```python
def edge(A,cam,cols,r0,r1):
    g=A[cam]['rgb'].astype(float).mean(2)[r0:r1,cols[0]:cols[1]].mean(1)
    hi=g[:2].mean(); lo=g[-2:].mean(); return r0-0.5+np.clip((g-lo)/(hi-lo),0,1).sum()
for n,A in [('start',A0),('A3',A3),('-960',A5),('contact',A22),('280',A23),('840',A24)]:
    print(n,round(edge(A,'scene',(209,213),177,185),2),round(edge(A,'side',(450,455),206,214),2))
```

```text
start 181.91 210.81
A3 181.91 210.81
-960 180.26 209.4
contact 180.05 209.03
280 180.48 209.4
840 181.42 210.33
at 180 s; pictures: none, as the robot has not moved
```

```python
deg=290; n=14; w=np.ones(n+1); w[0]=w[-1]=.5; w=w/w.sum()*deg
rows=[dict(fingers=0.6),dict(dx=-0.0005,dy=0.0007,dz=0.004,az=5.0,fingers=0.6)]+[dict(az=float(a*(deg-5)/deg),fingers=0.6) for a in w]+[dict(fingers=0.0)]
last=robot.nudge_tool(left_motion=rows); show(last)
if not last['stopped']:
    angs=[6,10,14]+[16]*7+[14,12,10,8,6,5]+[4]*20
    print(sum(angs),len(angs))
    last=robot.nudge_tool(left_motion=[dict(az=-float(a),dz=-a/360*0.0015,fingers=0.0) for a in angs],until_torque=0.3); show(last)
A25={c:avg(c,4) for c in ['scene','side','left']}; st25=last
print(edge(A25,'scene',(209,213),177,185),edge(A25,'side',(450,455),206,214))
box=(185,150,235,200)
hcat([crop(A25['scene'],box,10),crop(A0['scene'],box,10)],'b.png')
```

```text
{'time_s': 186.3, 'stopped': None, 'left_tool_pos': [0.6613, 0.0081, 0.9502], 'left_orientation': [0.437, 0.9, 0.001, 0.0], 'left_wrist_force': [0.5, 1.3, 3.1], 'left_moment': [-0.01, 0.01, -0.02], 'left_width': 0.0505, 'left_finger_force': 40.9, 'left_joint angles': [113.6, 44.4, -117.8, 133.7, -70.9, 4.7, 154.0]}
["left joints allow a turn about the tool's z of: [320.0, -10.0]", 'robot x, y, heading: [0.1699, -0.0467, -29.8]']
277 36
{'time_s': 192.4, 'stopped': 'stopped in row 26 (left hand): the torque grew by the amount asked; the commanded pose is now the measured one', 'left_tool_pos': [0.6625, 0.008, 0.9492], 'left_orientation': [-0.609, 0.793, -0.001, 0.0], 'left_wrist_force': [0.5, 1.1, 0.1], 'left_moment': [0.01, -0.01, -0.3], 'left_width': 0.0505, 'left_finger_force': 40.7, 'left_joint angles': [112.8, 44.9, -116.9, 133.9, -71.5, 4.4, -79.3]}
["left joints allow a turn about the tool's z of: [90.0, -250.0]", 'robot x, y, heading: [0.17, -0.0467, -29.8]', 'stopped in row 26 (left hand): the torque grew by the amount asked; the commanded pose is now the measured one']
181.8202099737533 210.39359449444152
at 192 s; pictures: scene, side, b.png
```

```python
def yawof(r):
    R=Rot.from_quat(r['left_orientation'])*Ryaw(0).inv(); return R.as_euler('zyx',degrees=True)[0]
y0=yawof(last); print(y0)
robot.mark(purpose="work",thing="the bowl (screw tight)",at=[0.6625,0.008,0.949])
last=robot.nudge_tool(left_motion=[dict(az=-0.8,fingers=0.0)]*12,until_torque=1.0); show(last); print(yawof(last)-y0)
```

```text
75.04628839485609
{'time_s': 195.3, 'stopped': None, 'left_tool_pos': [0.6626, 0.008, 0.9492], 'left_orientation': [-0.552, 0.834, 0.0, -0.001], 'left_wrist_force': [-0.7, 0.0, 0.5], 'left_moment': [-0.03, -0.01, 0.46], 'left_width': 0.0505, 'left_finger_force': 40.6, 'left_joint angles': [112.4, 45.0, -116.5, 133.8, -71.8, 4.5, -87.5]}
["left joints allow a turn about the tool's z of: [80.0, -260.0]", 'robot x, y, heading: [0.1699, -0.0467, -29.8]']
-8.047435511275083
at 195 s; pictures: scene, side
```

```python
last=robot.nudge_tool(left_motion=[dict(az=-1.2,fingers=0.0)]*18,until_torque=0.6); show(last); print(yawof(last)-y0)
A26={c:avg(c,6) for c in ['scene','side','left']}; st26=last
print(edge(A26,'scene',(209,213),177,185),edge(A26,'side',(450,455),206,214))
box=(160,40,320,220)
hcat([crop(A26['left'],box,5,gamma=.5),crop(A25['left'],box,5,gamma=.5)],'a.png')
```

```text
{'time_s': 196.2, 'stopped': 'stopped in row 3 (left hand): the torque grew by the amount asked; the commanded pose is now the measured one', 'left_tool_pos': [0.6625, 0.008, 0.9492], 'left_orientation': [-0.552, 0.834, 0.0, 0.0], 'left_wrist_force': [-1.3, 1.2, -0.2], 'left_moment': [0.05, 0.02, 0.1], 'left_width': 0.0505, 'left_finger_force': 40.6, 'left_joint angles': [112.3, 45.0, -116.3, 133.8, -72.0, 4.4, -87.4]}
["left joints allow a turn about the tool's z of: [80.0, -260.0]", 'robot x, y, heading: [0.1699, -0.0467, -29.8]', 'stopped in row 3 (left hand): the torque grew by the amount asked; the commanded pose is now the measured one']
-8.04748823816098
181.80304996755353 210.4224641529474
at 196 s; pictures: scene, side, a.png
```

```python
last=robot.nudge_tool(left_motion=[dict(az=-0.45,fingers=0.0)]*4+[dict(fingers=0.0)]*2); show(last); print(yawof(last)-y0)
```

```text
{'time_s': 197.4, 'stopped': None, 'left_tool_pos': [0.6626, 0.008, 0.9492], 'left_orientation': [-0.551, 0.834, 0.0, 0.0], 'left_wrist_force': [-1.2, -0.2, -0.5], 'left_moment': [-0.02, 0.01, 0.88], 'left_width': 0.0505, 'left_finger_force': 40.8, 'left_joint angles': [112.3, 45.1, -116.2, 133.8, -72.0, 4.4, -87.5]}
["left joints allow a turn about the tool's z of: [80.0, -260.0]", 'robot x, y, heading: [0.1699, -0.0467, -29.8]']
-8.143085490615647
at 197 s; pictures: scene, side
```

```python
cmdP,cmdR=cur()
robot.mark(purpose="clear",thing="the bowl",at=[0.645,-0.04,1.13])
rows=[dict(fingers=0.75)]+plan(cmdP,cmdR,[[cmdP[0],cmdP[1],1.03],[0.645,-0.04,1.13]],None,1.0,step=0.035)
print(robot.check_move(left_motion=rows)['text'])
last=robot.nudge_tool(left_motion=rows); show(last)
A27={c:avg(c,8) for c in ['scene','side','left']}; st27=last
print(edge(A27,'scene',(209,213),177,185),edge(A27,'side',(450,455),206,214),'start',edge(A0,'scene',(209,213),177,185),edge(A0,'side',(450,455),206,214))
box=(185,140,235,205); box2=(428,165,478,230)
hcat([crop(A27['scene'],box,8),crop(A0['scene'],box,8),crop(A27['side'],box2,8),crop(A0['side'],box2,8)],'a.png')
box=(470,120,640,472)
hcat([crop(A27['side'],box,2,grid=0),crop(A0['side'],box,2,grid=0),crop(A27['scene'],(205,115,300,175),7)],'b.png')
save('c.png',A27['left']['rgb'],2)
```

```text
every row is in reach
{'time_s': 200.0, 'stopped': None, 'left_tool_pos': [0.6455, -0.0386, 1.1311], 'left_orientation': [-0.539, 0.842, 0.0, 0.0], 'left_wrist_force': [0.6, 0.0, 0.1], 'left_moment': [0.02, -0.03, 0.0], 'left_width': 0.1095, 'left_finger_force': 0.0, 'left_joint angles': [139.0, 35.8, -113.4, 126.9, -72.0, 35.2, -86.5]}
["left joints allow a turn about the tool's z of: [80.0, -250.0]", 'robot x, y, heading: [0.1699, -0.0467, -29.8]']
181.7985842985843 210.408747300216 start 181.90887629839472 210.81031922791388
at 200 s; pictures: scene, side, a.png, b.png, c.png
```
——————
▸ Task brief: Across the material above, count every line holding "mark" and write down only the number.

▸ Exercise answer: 2